Gece Döngüsü
//ömrümün yolları kayıp giderken
tabanlarım diken tarlası kanıyorum// darağacına yürüyen mahkum edasında sürüklüyorum ayaklarımı ayrılığın ardından süzüldü gözlerim boynumda yağlı ilmek talan olmuş ömrümün gelmişine geçmişine söverken cellat dişlerini gösteriyor fısıldıyorum umurumda mı? efkar etrafımda dört duvar dumanım başımda tütüyor kahkahaya uzak olan dudaklarımda tebessüm! eğreti gelin salıncağımın ipi koptu yüreğimin yaşları göz çukuruma hücum etti sıksam kirpiklerimi koca bir nehir taşacak ah! kaç sigara içmeli kaç şişe dibini delmeliyim ki düşler ötesindeki şafağa uyanayım bekle cellat bekle turuncuya özlemim var desem de yolun sonu bir adım ötede biliyorum hüznü sek içiren anılar deryasının mühürlü sorular koyunda nefessizim yalancı gülüşler asıldı dudaklarıma tarihi olmayan zamanın içerisinde duldasız kaldım etek altı sorgulamaların günahkar boyutlarının dimağ durduran noktasında geçit töreni var ona söylenecek kelimeleri binbir yerinden kurşunladım dilimin sürgüsünü usulca çektim ve sustum … …. …… vur boynuma ilmeği cellat kahpelik kanıma işledi. Yeşim Deren |
Bana dulda idin ey yâr, ne vakittir nefessiz kaldım sensiz ve unuttum gülmeyi …

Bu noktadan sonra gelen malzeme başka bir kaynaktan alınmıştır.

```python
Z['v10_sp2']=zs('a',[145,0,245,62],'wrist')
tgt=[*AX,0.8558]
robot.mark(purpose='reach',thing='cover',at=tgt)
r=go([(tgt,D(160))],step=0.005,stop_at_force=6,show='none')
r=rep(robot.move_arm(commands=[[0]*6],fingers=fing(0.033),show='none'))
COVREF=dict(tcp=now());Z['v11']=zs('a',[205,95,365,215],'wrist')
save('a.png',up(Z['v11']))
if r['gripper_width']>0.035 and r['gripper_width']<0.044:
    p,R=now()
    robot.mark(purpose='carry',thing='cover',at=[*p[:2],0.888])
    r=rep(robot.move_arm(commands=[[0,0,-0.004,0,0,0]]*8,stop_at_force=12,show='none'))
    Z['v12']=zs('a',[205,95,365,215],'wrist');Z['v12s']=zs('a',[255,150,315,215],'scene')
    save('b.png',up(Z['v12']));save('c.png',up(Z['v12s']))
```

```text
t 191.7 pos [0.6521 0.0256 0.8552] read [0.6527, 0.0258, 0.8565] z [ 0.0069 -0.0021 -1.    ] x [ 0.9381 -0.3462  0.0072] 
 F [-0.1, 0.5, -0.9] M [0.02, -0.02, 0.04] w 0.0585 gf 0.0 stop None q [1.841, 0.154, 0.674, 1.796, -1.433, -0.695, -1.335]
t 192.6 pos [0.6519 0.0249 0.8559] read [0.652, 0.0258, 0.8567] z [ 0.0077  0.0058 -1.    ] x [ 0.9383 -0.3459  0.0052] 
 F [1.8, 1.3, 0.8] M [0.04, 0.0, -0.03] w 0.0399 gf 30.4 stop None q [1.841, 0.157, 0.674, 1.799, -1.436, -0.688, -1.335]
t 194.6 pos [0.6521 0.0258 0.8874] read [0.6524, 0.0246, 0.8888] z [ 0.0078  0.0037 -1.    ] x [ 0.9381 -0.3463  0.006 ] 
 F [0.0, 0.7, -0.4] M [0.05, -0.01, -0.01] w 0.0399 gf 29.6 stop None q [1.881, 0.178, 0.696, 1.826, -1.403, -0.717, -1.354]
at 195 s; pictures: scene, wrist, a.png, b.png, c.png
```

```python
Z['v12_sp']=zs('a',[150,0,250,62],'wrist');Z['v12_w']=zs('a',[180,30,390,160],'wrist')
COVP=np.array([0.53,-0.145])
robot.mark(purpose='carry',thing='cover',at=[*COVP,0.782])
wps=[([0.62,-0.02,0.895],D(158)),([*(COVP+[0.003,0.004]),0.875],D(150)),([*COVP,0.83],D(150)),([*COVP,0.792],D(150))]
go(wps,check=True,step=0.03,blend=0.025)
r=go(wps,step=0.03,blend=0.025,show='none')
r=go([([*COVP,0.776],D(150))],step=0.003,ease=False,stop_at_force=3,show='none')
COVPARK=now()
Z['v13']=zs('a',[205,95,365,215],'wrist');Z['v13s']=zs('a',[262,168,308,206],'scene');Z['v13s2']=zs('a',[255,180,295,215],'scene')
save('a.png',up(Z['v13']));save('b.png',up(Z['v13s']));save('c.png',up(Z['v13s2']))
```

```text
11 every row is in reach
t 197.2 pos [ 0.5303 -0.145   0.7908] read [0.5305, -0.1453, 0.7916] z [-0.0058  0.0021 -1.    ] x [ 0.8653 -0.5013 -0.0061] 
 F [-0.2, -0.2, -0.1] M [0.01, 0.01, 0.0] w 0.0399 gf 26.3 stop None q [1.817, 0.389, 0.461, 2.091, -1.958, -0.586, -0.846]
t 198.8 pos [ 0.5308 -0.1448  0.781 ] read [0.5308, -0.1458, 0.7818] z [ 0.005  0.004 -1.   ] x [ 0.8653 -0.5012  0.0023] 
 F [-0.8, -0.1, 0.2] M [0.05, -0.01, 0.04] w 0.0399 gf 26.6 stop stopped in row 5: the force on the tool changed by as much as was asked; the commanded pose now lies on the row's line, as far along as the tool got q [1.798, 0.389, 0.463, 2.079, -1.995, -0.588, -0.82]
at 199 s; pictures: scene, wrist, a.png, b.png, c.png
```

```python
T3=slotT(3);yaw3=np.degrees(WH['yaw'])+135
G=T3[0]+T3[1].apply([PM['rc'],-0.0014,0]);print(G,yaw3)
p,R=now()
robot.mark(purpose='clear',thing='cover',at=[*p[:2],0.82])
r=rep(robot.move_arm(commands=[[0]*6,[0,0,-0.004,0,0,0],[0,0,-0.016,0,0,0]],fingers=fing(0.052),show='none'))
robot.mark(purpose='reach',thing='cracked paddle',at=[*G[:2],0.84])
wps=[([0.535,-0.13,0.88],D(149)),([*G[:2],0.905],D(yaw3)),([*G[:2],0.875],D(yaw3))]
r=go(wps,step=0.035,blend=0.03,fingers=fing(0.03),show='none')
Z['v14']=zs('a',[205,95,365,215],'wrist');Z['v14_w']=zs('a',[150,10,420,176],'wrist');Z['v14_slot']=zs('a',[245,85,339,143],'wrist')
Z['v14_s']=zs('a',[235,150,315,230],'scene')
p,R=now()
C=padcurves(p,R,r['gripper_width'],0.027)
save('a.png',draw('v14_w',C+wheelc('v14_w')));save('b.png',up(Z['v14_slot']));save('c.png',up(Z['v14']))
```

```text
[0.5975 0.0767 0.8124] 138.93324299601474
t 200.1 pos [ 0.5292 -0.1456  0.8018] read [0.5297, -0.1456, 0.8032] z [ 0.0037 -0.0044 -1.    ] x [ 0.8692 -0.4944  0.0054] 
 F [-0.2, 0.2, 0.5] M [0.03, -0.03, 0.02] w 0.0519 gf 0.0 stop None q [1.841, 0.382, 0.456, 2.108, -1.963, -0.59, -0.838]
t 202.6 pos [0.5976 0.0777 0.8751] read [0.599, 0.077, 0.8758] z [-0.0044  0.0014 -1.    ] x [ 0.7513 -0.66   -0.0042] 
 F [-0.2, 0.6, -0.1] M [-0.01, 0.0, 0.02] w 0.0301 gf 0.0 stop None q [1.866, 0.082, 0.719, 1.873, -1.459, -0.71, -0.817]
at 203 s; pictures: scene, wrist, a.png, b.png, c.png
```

Duyan, konuşan, ne bileyim insan olduğunu söyleyen nice insancıklar var burada … Aklımı durduracak sözlerle namus kumkuması oldular…desinler, geçit töreni olsun bilcümle yergiler, ben içimdeki yangını bilirim…
Giden… evet, sen! Duy ve anla ki boynunda ilmeğim var, suskunluğum sendendir. Kim ne derse desin benim için, ben artık yaşamak istemiyorum.